The following month (February) he submitted an Offer in Compromise (OIC) for $1,500.

That went to a hearing in April. The IRS transferred the OIC request to the appropriate unit.

In late August the IRS denied the OIC.

Let’s talk about an OIC for a moment. I am thinking about a full post (or two) about OICs in the future, but let’s hit a couple of high spots right now.

The IRS takes a look at a couple of things when reviewing an OIC:

(1)  Your net worth, defined as the value of assets less any liabilities thereon.

There are certain arcane rules. For example, the IRS will probably allow you to use 80% of an asset’s otherwise fair market value. The reason is that it is considered a forced sale, meaning that you might accept a lower price than otherwise.

(2) Your earning power

This is where those late-night IRS settlement mills dwell. Have no earning power and near-zero net worth and you get pennies on the dollar.

There are twists here. For example, the IRS is probably not going to spot you a monthly Lexus payment. That is not how it works. The IRS provides tables for certain categories of living expenses, and that is the number you use when calculating how much you have “left over” to pay the IRS.

Let’s elaborate what the above means. If the IRS spots you a lower amount than you are actually spending, then the IRS sees an ability to pay that you do not have in real life.

You can ask for more than the table amount, but you have to document and advocate your cause.

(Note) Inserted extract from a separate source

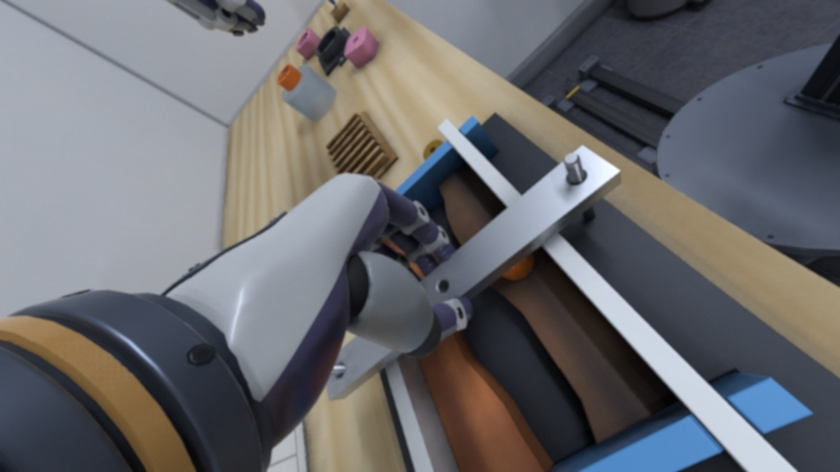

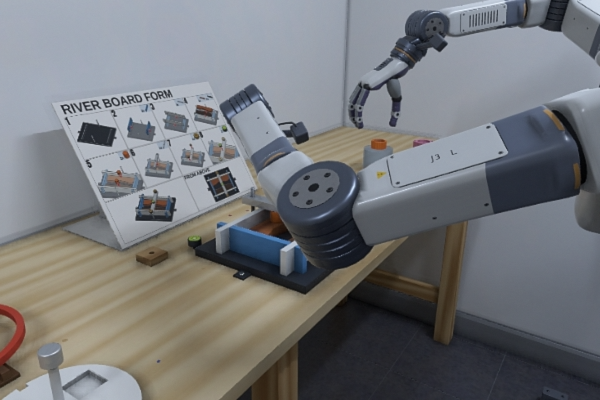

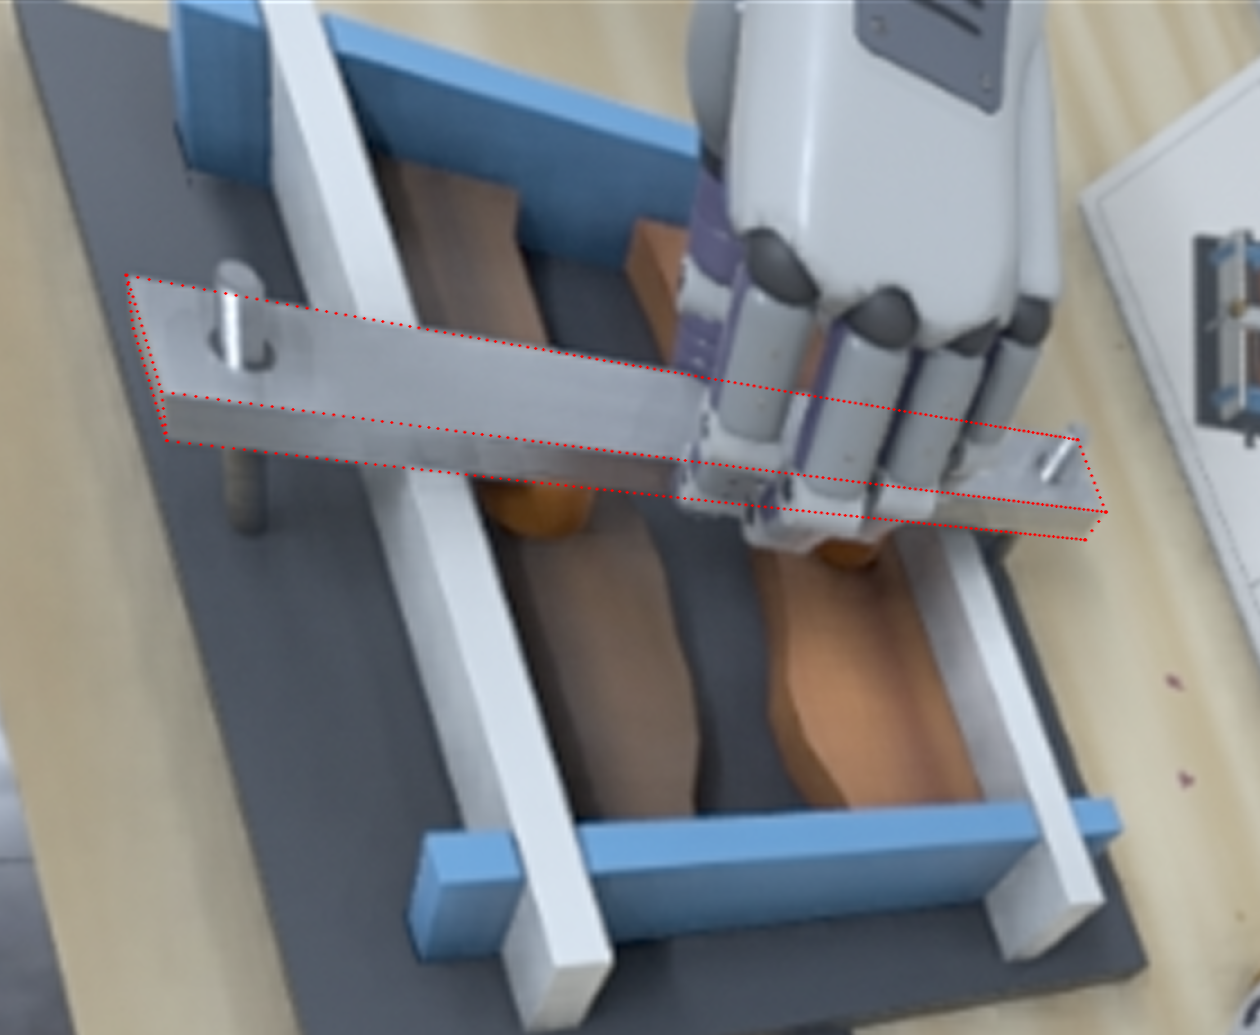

It is far from automatic, and, in fact, I would say that the IRS is more inclined to turn you down than to approve any increase from the table amount. I had a client several years ago who was denied veterinary bills and prescriptions for his dog, for example.

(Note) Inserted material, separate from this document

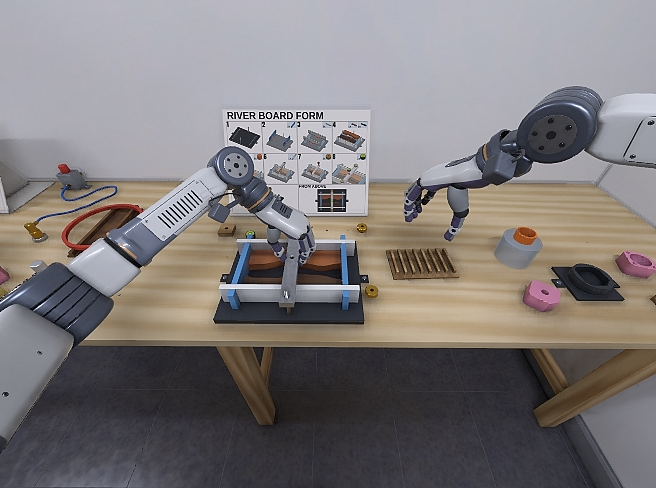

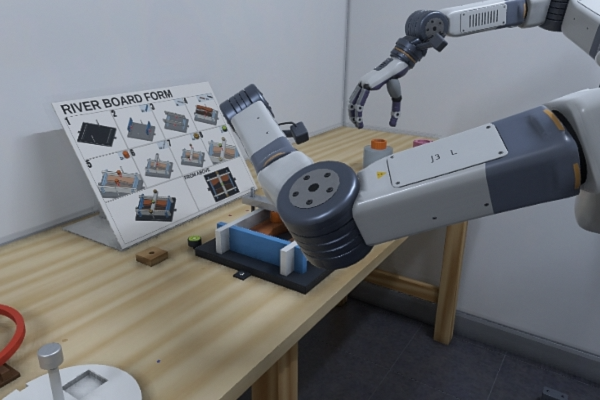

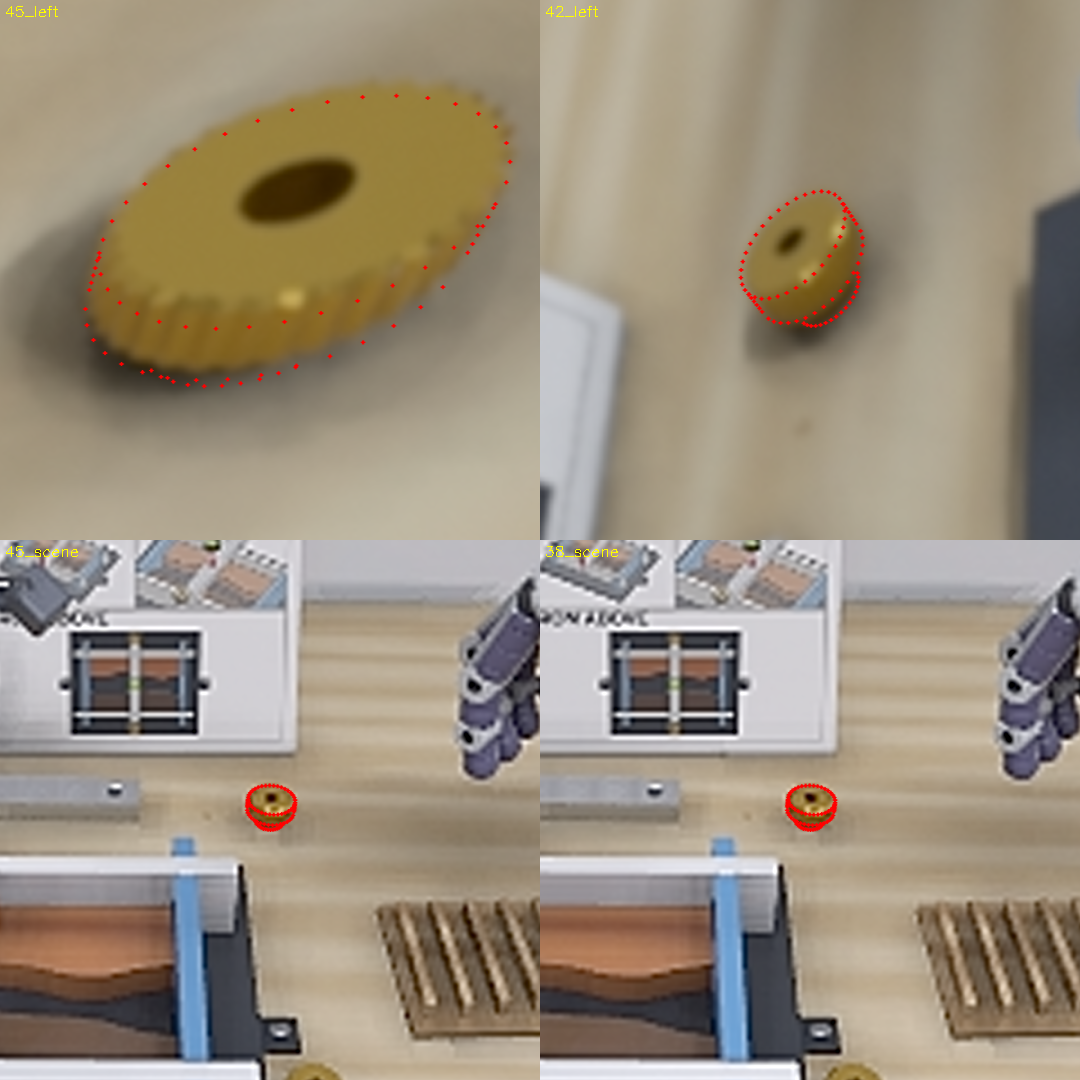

The IRS workup showed that the taxpayer had monthly income of approximately $12,700 and allowable monthly expenses of approximately $11,000. That left approximately $1,700 monthly, and the IRS wanted to get paid.

But there was one expense that made up the largest share of the IRS difference. Can you guess what it was?

It was the private school.

The IRS will not spot you private school tuition, unless there is something about your child’s needs that requires that private school. A special school for the deaf, for example, would likely qualify.

That is not what we have here.

The IRS saw an ability to pay that the taxpayer did not have in real life.

Taxpayer proposed a one-time OIC of $5,000.

The IRS said No.

They went back and forth and agreed to $200 per month, eventually increasing to $700 per month.
COMMENT: This is not uncommon for OICs. The IRS will often give you a year to rework your finances, with the expectation that you will then be able to pay more.
The taxpayer then requested abatement of interest and penalties, which was denied. Generally, those requests require the taxpayer to have a clean filing history, and that was not the case here.

The mess ended up in Tax Court.

Being a court, there are rules. The rule at play here is that the Court was limited to reviewing whether the IRS exercised abuse of discretion.

Folks, that is a nearly impossible standard to meet.

Let me give you one fact: he had net assets worth approximately $43 thousand.

His tax was approximately $40 thousand.

Let’s set aside the 80% thing. It would not take a lot of earning power for the IRS to expect him to be able to repay the full $40 grand.

He lost. There really was no surprise, as least to me.

I do have a question, though.

His monthly income was closer to $13 grand than to $12 grand.

It fair to say that is well above the average American monthly household income.

Private school is expensive, granted.

But where was the money going?

Our case this time was Love v Commissioner, T.C. Memo 2019-92.